Sunday, November 04, 2007

The Seven Deadly Sins

Growing up in a town just south of South Boston ("Southie"), I was one of maybe 3-4 Jewish kids in a graduating class of more than 750. The vast majority of everyone else were Irish and Italian Catholic and this was such a prevalent part of the prevailing culture that the name of the "parish" I lived in (St.Clare's) was more important than the name of the county (I don't remember).

I do remember kids talking about questions they were grappling with as a result of their Sunday school classes and, being Jewish, I was endlessly fascinated with these discussions because the worries they had were so decidedly absent in my own religious upbringing. Not that we didn't care about justice and what was right and what was wrong, but the idea that one could be born a "sinner" (original sin) and could be condemned to Hell for who knows what offense later was a shocking thing to hear. But it wasn't just concerning and confusing for their Jewish classmate, my Catholic friends were worried and rightfully (under the circumstances) obsessed with these concepts as well.

The seven deadly sins—lust, gluttony, greed, sloth, wrath, envy and pride—were a list my Catholic friends were required to memorize and recite and I was present at one gathering where my friends worried incessantly about this list and what each sin meant. I imagined their Sunday school class had some sort of test coming up but more than likely they needed to recite the list for the nuns and feared incurring the "wrath" of the dreaded ruler from coming down on their hands.

I haven't thought about this list in years but in two recent sessions guidance came through that shifted the way I think and suddenly the discussions I remember on the Deadly Sins came flooding back. The guidance was that the problem at hand would disappear if one could sit in the belief that who we are is infinitely connected to ALL. That WE are collectively IT--God, the "Universe", the Big Gee, whatever you want to call IT. Self-realization, connection with the Divine, no longer seeing ourselves as separate.

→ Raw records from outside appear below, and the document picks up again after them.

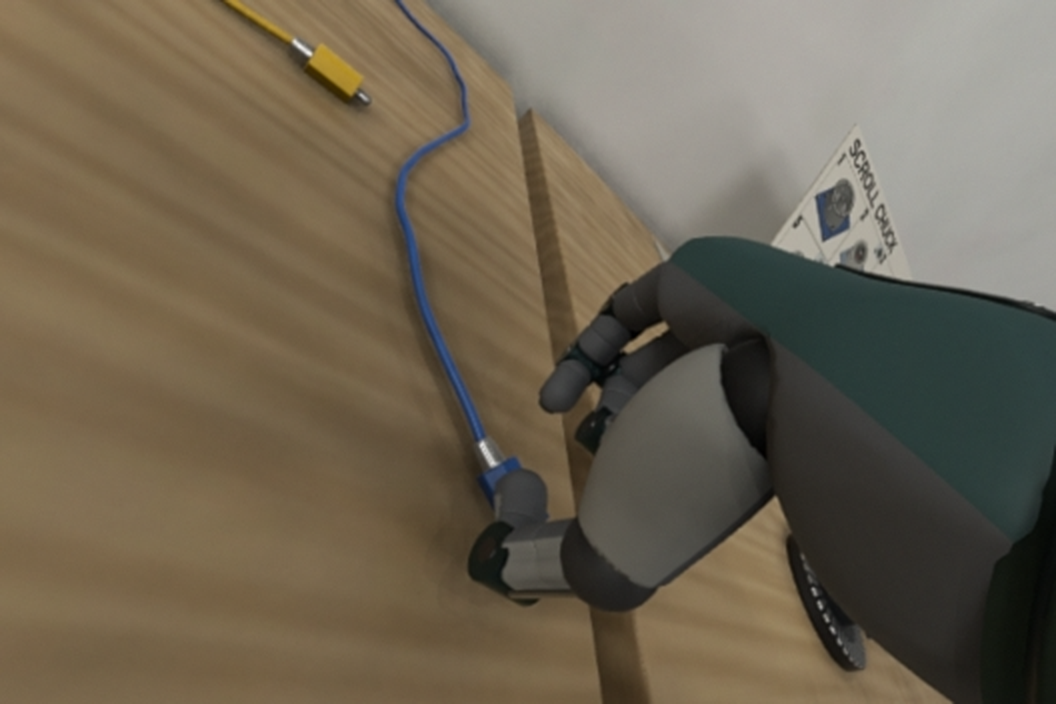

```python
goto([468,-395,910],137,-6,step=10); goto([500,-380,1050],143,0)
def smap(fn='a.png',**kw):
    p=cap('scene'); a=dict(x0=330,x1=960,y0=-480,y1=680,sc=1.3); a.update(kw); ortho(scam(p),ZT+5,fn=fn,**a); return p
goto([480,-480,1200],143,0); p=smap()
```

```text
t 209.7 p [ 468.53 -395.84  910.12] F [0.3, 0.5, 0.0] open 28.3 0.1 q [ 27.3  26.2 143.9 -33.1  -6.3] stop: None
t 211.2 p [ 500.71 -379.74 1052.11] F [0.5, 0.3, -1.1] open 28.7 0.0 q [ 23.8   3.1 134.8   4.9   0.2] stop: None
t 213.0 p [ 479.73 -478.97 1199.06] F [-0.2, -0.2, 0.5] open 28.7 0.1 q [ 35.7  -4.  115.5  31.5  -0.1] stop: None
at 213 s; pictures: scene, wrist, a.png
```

How would one act, what would one believe from this perspective? In the guidance it was NOT required that one reach this state of being BEFORE healing could occur. The suggestion made was to act "as if," to imagine what it might be like. Would you feel ashamed of yourself or less than other people? Would you have any reason to be envious of others, greedy, afraid or vengeful? Conversely, would you need to prove your worth or flaunt it in any way? The "Sins" have been interpreted as varying degrees of separation from Divinity. If you really are Divinity—if our true nature is Divine—the sins have no reason to exist.

1 comment:

Anonymous said...

My thoughts align with yours...thanks for sharing.